I’ve been so focused on the smaller details these past few weeks: diapers, naps, drool (only some of it mine). As a result, I’ve barely taken note of the fact that we’ve reached a few milestones here:

Today is the one-year anniversary of Getty Images’ acquisition of Pump Audio. Seems impossible that was an entire year ago. I’m incredibly proud of what we built: a business that plugs thousands of independent artists into a global marketplace of production professionals in television, advertising and film—people who want to use their music and pay them for it.
Surprisingly, our deal with Getty Images went through, despite the fact that I had a wardrobe malfunction at a critical juncture. During our final meeting with Getty’s CEO and assorted top brass, I inadvertently exposed my bellybutton to the room for a good quarter of an hour before realizing it. In my post-red-eye flight/whirlwind preparation haze, I’d missed a button on my dress shirt, so that when I leaned back in my chair while I was talking, my shirt puckered wide open just above the belt. So I suppose it’s the one-year anniversary of my presenting my navel in the Getty conference room, too.

I’m also now voluntarily unemployed. That’s my former desk above, in the Pump church. I still need to clear it out, actually. We’ve been in England for what seems like forever now, so my last day as a Pump/Getty Images employee—technically two weeks ago—was incredibly anti-climactic. It was kind of like going on a long trip and getting quietly divorced from a seven-plus-year marriage over email.
But this was a happy, friendly divorce, mind you.
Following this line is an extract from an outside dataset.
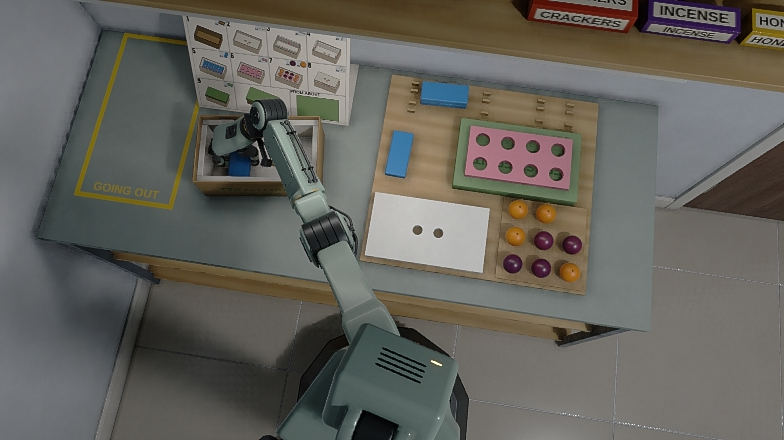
I still love everyone there at Pump—I just needed to take some time with Evie and Emma and figure out what I want to do next.
Which brings me to the next big milestone: Emma’s and my second wedding anniversary.
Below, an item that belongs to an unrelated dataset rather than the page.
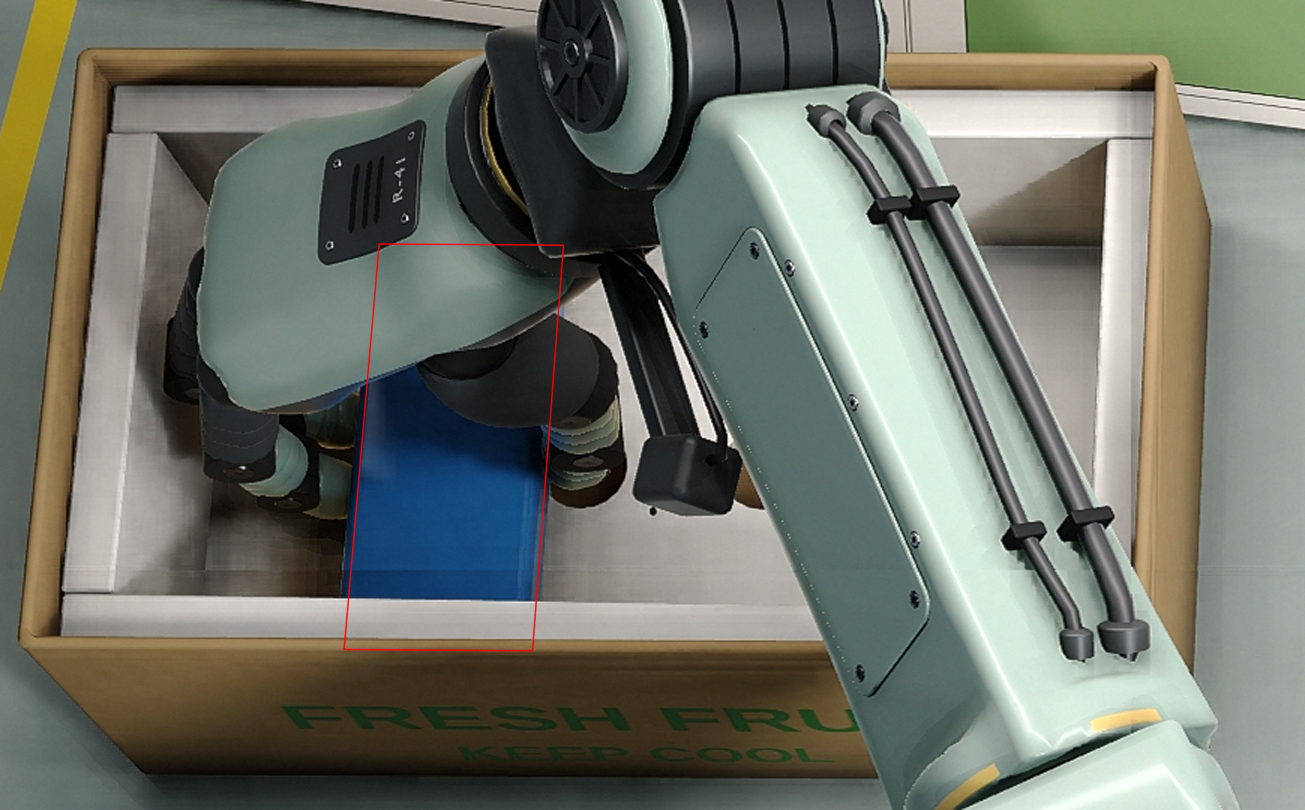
We spent our first anniversary down in Cape May, where we got married on June 2nd, 2006. Emma was pregnant for the third time that year, both of the first two pregnancies having ended in miscarriage. Here was our third chance, though with her cramping badly (as was the case just before the first two miscarriages) we assumed the worst.
Luckily, every once in a while self-diagnosis on Google actually deflates panic rather than stoking it. I quickly googled “cramping and pregnancy” on my Blackberry, and found that cramping can often be a good sign, meaning that the body is stretching the uterus in preparation for a growing fetus. We agreed to a moratorium on further googling, and clung to this potentially positive factoid during our 5-hour drive home. We listened to music and talk radio, held hands a bit, and in general didn’t say much.
Our 2008 trip down to Cape May was different in two major ways. The first was that we brought along 4-month old Evie. Everything was okay, just as Google promised. She is a very sweet and fun little baby, although not yet much of a beachgoer. In light of the latter fact, the second major difference in this trip was that I never got to go to the beach. Not once. We spent an entire week on a beach holiday, renting a house a six-minute walk from the ocean, and I barely touched the sand.
The one exception to this was when Emma and I brought Evie out to the spot on the Cape May Point where we said our vows two years ago.

There’s been some considerable erosion at the beach, exposing some large rocks that weren’t there on our wedding day. I don’t believe in omens even slightly, and don’t mean this as a metaphor or anything, so I’m just making a completely unscientific meteorological/geological observation here. It’s super windy (technical term) at Cape May Point, so one might assume that with each passing year that beach is going to be progressively carried elsewhere on the breeze.
All I know is, I hope to see a day, years and years hence, when Emma and I drag a teenage Evie down to the point, stand on the bare rocks where the beach used to be, and gush over our long-ago nuptials while she rolls her eyes at us.